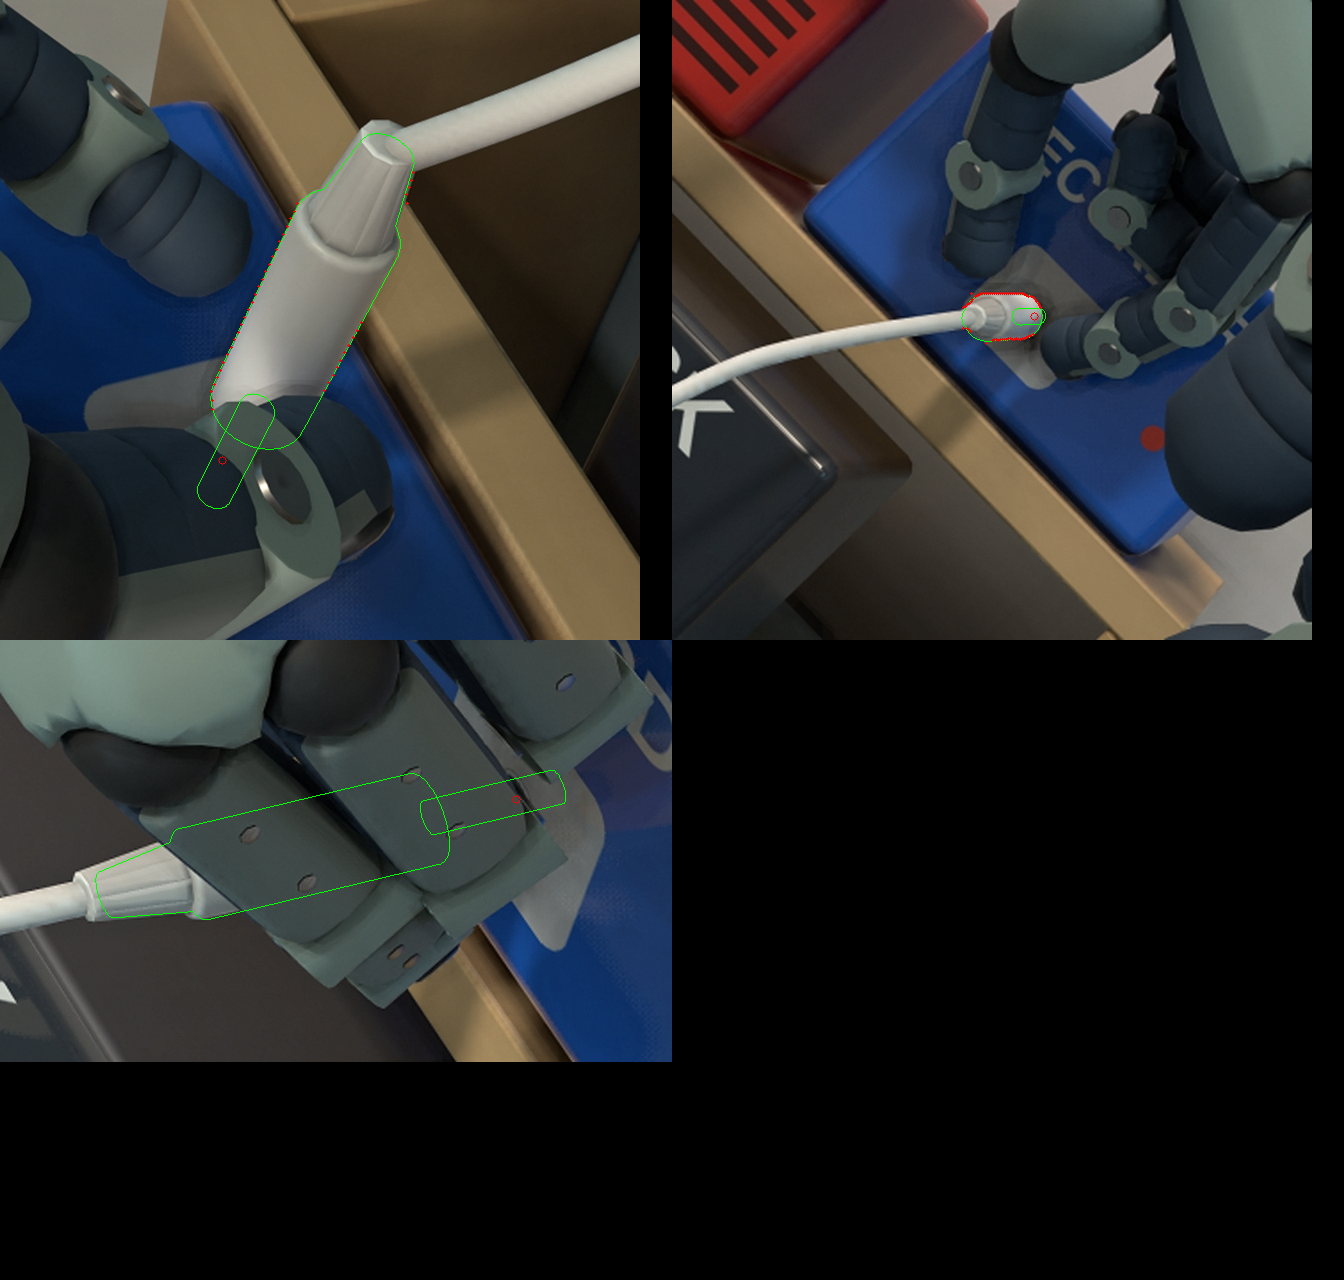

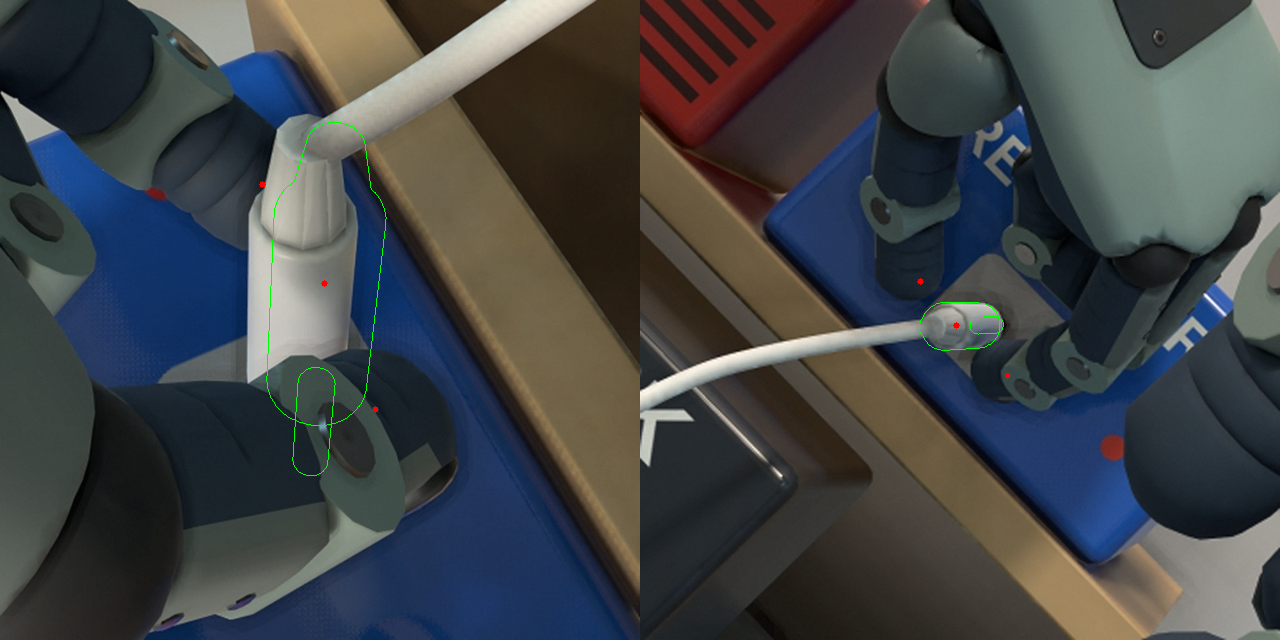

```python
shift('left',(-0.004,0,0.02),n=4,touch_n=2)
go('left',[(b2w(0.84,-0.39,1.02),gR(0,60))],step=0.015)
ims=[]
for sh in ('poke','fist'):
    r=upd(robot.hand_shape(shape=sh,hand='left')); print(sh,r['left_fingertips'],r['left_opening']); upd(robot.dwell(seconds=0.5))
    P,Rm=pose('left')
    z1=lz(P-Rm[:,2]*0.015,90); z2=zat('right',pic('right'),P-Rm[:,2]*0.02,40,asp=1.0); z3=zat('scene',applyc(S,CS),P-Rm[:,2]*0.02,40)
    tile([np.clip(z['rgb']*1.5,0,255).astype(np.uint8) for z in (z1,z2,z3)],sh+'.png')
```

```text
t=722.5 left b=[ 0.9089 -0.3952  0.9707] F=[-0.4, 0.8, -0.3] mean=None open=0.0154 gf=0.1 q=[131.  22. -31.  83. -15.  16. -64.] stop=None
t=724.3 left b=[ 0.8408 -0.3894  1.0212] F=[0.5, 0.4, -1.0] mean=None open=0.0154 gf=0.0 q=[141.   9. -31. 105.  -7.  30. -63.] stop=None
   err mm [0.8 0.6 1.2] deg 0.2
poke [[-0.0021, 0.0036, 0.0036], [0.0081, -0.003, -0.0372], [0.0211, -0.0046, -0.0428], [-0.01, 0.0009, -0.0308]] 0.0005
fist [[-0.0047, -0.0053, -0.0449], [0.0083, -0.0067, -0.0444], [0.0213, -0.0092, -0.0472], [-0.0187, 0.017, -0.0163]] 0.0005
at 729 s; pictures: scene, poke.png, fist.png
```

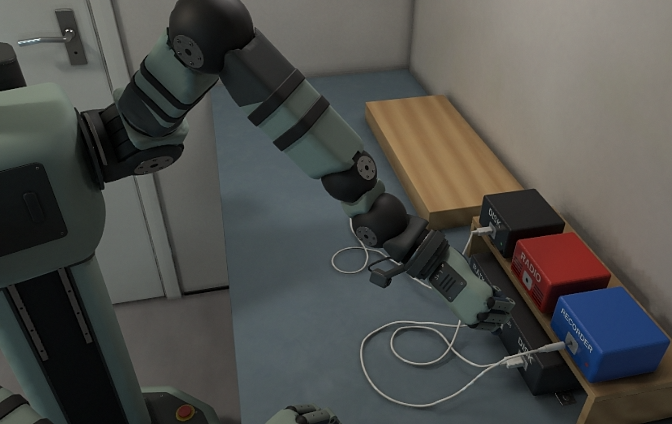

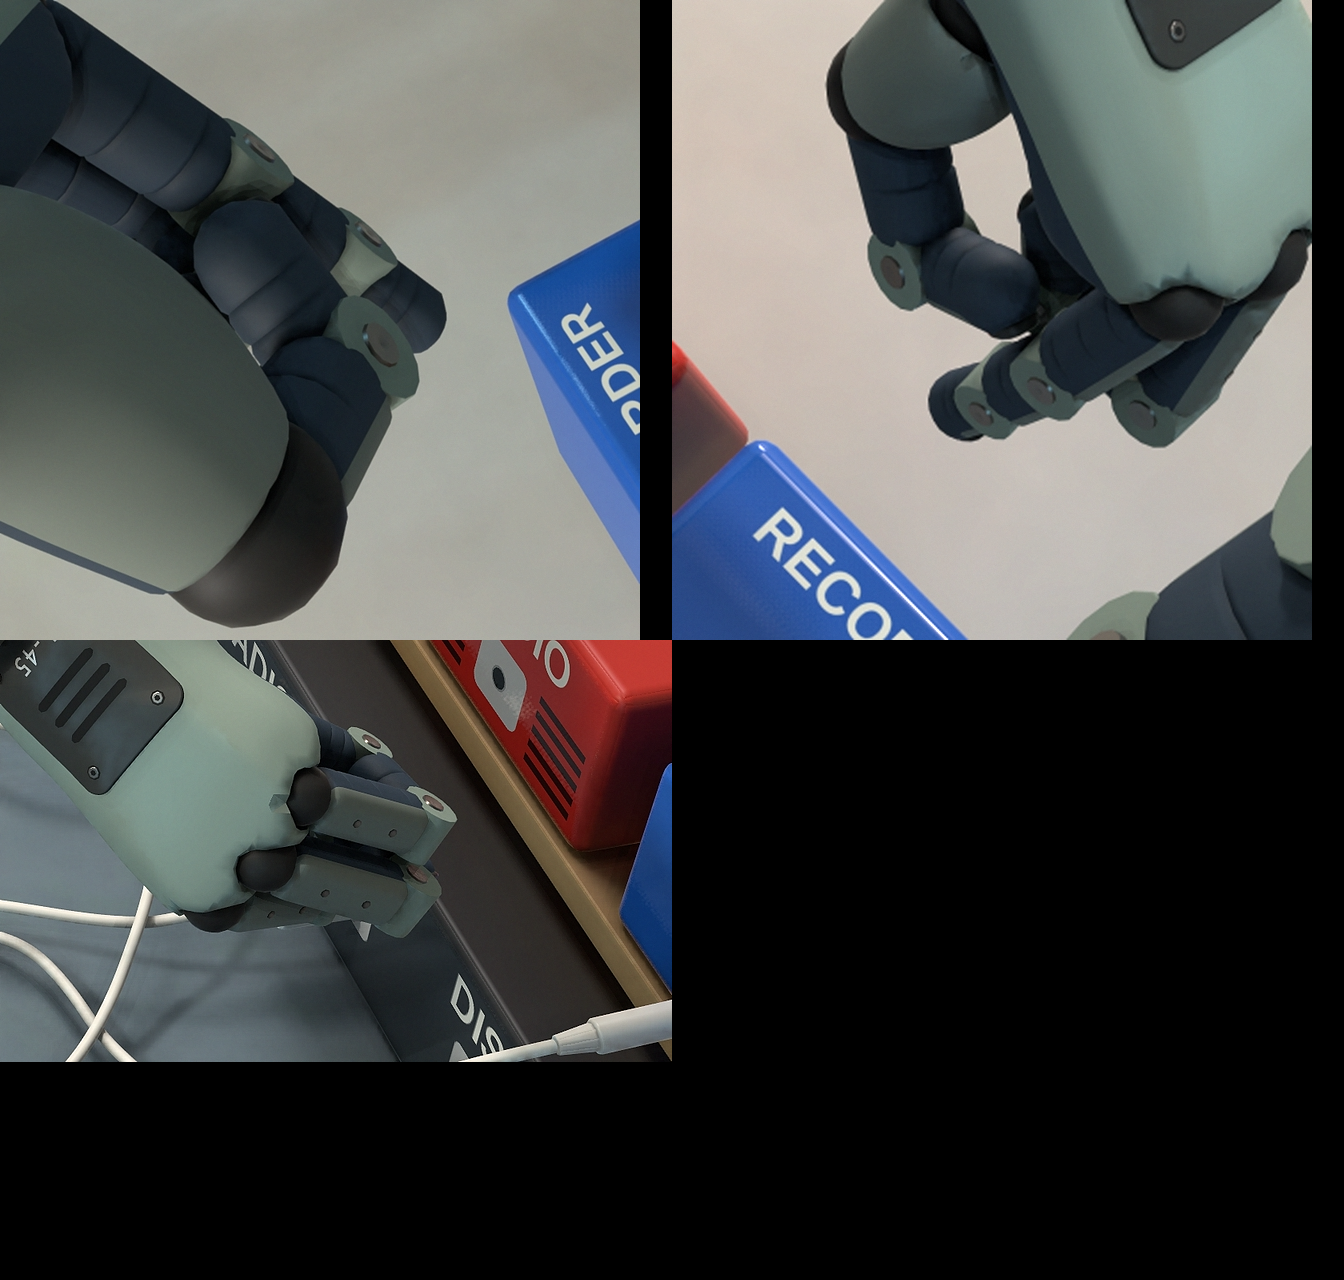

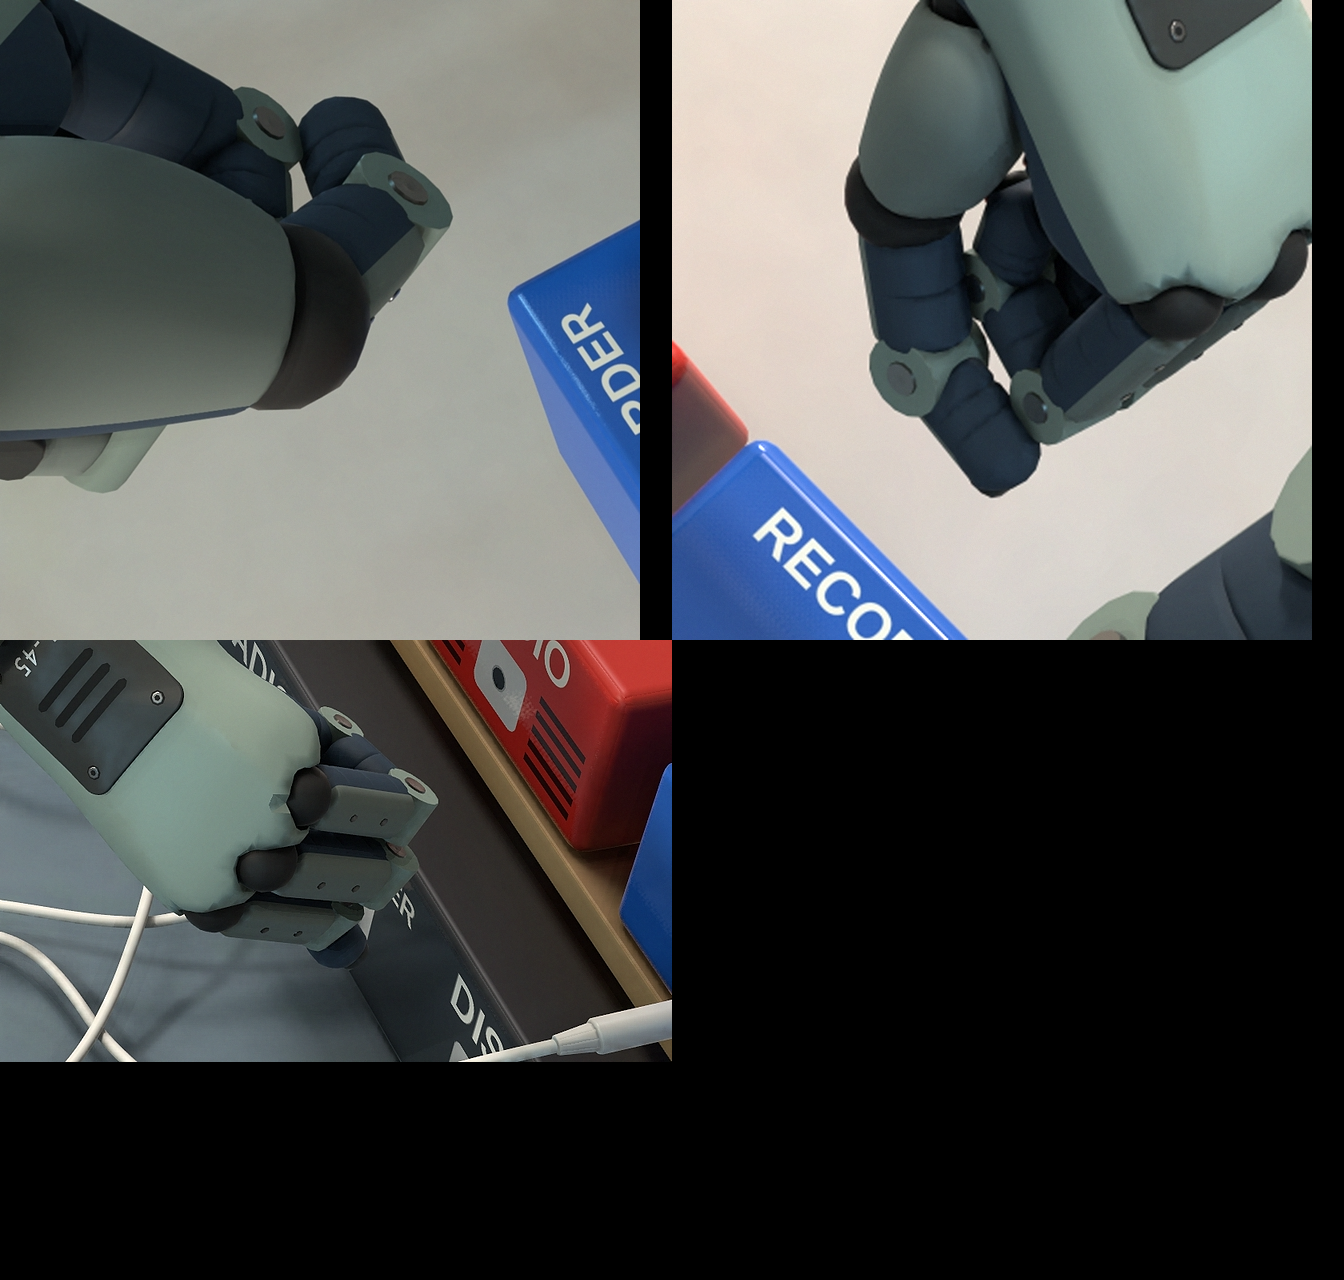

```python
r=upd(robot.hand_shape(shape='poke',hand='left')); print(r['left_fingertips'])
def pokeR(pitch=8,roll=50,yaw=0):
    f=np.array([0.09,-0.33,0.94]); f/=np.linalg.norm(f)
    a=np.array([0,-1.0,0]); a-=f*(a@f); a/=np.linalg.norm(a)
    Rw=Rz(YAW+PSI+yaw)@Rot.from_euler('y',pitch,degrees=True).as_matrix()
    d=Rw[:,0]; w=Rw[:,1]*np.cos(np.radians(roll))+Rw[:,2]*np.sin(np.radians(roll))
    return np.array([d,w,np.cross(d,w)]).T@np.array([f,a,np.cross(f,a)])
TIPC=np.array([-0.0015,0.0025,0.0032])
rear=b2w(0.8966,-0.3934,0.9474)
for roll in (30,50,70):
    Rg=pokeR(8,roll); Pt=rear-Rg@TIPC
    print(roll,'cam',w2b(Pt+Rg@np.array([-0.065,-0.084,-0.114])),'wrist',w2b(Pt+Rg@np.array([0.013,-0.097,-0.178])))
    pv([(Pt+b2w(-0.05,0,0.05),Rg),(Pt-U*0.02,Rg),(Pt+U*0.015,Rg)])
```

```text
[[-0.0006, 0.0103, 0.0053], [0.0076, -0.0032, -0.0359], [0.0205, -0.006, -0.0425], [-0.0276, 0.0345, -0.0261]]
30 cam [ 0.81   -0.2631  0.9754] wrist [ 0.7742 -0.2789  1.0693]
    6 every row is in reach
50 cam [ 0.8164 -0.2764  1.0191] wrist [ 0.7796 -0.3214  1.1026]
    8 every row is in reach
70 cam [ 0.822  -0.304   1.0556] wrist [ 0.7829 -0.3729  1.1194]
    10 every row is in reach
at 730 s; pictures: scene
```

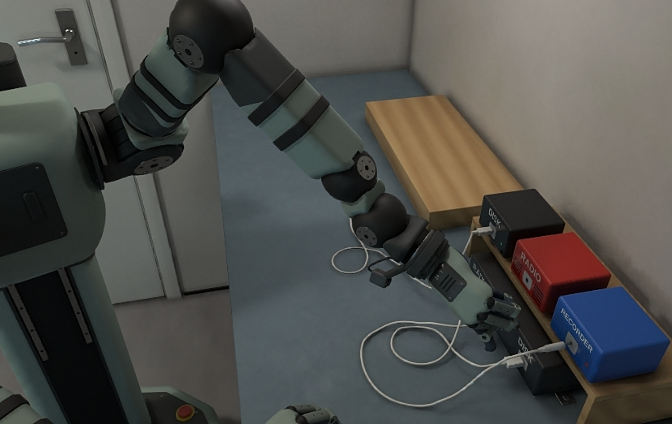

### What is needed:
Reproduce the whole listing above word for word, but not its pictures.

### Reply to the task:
```python
shift('left',(-0.004,0,0.02),n=4,touch_n=2)
go('left',[(b2w(0.84,-0.39,1.02),gR(0,60))],step=0.015)
ims=[]
for sh in ('poke','fist'):
    r=upd(robot.hand_shape(shape=sh,hand='left')); print(sh,r['left_fingertips'],r['left_opening']); upd(robot.dwell(seconds=0.5))
    P,Rm=pose('left')
    z1=lz(P-Rm[:,2]*0.015,90); z2=zat('right',pic('right'),P-Rm[:,2]*0.02,40,asp=1.0); z3=zat('scene',applyc(S,CS),P-Rm[:,2]*0.02,40)
    tile([np.clip(z['rgb']*1.5,0,255).astype(np.uint8) for z in (z1,z2,z3)],sh+'.png')
```

```text
t=722.5 left b=[ 0.9089 -0.3952  0.9707] F=[-0.4, 0.8, -0.3] mean=None open=0.0154 gf=0.1 q=[131.  22. -31.  83. -15.  16. -64.] stop=None
t=724.3 left b=[ 0.8408 -0.3894  1.0212] F=[0.5, 0.4, -1.0] mean=None open=0.0154 gf=0.0 q=[141.   9. -31. 105.  -7.  30. -63.] stop=None
   err mm [0.8 0.6 1.2] deg 0.2
poke [[-0.0021, 0.0036, 0.0036], [0.0081, -0.003, -0.0372], [0.0211, -0.0046, -0.0428], [-0.01, 0.0009, -0.0308]] 0.0005
fist [[-0.0047, -0.0053, -0.0449], [0.0083, -0.0067, -0.0444], [0.0213, -0.0092, -0.0472], [-0.0187, 0.017, -0.0163]] 0.0005
at 729 s; pictures: scene, poke.png, fist.png
```




```python
r=upd(robot.hand_shape(shape='poke',hand='left')); print(r['left_fingertips'])
def pokeR(pitch=8,roll=50,yaw=0):
    f=np.array([0.09,-0.33,0.94]); f/=np.linalg.norm(f)
    a=np.array([0,-1.0,0]); a-=f*(a@f); a/=np.linalg.norm(a)
    Rw=Rz(YAW+PSI+yaw)@Rot.from_euler('y',pitch,degrees=True).as_matrix()
    d=Rw[:,0]; w=Rw[:,1]*np.cos(np.radians(roll))+Rw[:,2]*np.sin(np.radians(roll))
    return np.array([d,w,np.cross(d,w)]).T@np.array([f,a,np.cross(f,a)])
TIPC=np.array([-0.0015,0.0025,0.0032])
rear=b2w(0.8966,-0.3934,0.9474)
for roll in (30,50,70):
    Rg=pokeR(8,roll); Pt=rear-Rg@TIPC
    print(roll,'cam',w2b(Pt+Rg@np.array([-0.065,-0.084,-0.114])),'wrist',w2b(Pt+Rg@np.array([0.013,-0.097,-0.178])))
    pv([(Pt+b2w(-0.05,0,0.05),Rg),(Pt-U*0.02,Rg),(Pt+U*0.015,Rg)])
```

```text
[[-0.0006, 0.0103, 0.0053], [0.0076, -0.0032, -0.0359], [0.0205, -0.006, -0.0425], [-0.0276, 0.0345, -0.0261]]
30 cam [ 0.81   -0.2631  0.9754] wrist [ 0.7742 -0.2789  1.0693]
    6 every row is in reach
50 cam [ 0.8164 -0.2764  1.0191] wrist [ 0.7796 -0.3214  1.1026]
    8 every row is in reach
70 cam [ 0.822  -0.304   1.0556] wrist [ 0.7829 -0.3729  1.1194]
    10 every row is in reach
at 730 s; pictures: scene
```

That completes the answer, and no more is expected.